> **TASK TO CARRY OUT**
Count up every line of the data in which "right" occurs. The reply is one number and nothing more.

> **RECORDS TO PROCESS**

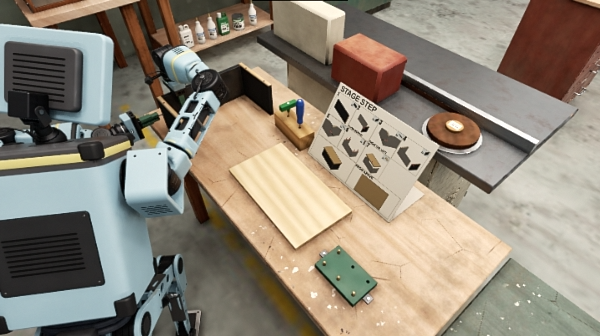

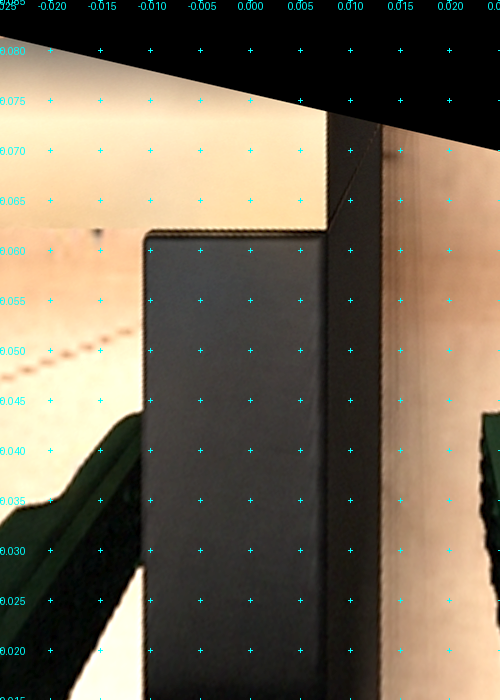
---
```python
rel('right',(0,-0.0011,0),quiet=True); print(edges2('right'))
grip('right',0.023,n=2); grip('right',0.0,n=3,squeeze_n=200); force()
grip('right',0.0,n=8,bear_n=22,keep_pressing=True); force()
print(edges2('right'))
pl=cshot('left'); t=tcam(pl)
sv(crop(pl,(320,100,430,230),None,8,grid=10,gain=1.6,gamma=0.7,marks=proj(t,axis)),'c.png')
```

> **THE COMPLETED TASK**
4